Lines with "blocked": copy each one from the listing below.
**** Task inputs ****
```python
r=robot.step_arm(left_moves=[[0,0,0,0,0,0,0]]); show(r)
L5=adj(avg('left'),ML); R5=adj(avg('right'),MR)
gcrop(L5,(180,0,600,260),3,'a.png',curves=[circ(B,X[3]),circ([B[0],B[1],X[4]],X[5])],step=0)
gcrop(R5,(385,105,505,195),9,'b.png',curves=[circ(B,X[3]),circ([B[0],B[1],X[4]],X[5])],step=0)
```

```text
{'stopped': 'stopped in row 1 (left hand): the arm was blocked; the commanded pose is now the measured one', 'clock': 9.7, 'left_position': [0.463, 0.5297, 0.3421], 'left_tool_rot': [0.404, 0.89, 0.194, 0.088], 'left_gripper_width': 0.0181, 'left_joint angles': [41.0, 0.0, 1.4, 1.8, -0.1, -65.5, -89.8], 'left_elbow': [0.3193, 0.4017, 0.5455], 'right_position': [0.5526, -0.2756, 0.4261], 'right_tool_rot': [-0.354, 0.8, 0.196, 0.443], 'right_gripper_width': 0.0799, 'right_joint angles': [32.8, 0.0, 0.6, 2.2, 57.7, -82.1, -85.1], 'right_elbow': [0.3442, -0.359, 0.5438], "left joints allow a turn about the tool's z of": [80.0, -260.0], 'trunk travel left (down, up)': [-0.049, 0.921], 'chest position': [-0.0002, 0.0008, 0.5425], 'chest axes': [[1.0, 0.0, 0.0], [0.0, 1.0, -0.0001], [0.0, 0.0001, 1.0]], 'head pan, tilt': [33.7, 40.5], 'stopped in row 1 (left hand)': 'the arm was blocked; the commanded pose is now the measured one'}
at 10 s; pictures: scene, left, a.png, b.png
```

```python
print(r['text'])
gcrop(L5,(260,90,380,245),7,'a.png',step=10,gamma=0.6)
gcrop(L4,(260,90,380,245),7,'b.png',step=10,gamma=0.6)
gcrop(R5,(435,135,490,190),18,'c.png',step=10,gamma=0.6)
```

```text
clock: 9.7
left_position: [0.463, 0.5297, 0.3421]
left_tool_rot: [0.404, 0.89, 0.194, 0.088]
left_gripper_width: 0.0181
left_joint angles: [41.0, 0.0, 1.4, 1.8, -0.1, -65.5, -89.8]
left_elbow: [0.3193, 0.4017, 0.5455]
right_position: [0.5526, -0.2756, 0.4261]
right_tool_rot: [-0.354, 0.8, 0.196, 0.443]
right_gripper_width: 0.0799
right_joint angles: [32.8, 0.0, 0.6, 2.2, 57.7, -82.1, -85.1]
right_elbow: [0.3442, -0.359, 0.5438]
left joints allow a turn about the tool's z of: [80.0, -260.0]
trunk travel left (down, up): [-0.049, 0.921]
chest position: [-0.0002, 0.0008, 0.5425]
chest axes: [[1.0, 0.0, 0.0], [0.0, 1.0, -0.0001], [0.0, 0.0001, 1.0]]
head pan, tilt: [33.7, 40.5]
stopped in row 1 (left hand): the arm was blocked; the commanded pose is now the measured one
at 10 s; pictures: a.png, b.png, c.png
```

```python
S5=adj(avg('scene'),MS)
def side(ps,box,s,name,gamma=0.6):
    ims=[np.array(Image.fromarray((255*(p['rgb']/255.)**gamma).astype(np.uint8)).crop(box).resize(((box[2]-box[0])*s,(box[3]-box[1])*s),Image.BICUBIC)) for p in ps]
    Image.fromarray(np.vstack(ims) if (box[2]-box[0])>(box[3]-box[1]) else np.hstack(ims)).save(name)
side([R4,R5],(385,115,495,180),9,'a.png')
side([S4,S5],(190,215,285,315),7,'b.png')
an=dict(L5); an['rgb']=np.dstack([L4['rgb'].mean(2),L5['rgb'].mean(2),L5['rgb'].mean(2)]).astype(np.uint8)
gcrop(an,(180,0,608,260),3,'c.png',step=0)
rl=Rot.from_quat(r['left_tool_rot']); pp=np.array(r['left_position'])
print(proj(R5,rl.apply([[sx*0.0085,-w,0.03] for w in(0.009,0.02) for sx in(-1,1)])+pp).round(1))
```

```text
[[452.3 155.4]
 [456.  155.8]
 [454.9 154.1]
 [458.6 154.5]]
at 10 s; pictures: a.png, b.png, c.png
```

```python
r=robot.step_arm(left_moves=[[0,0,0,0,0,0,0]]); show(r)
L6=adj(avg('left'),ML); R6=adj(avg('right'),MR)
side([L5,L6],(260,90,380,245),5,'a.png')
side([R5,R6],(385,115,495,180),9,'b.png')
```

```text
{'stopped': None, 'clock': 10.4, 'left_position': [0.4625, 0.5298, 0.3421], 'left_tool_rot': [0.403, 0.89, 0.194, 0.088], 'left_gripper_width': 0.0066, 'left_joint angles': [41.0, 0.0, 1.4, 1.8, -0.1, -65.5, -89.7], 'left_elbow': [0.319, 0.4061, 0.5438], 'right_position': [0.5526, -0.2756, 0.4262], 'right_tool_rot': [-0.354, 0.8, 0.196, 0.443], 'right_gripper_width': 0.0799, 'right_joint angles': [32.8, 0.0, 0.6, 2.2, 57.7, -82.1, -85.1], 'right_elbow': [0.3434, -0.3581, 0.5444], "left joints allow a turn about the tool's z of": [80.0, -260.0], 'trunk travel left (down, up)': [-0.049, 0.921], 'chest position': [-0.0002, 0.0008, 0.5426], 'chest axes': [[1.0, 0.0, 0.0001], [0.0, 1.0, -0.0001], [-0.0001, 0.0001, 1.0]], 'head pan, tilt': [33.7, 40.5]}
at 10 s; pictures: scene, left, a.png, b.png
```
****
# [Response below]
{'stopped': 'stopped in row 1 (left hand): the arm was blocked; the commanded pose is now the measured one', 'clock': 9.7, 'left_position': [0.463, 0.5297, 0.3421], 'left_tool_rot': [0.404, 0.89, 0.194, 0.088], 'left_gripper_width': 0.0181, 'left_joint angles': [41.0, 0.0, 1.4, 1.8, -0.1, -65.5, -89.8], 'left_elbow': [0.3193, 0.4017, 0.5455], 'right_position': [0.5526, -0.2756, 0.4261], 'right_tool_rot': [-0.354, 0.8, 0.196, 0.443], 'right_gripper_width': 0.0799, 'right_joint angles': [32.8, 0.0, 0.6, 2.2, 57.7, -82.1, -85.1], 'right_elbow': [0.3442, -0.359, 0.5438], "left joints allow a turn about the tool's z of": [80.0, -260.0], 'trunk travel left (down, up)': [-0.049, 0.921], 'chest position': [-0.0002, 0.0008, 0.5425], 'chest axes': [[1.0, 0.0, 0.0], [0.0, 1.0, -0.0001], [0.0, 0.0001, 1.0]], 'head pan, tilt': [33.7, 40.5], 'stopped in row 1 (left hand)': 'the arm was blocked; the commanded pose is now the measured one'}
stopped in row 1 (left hand): the arm was blocked; the commanded pose is now the measured one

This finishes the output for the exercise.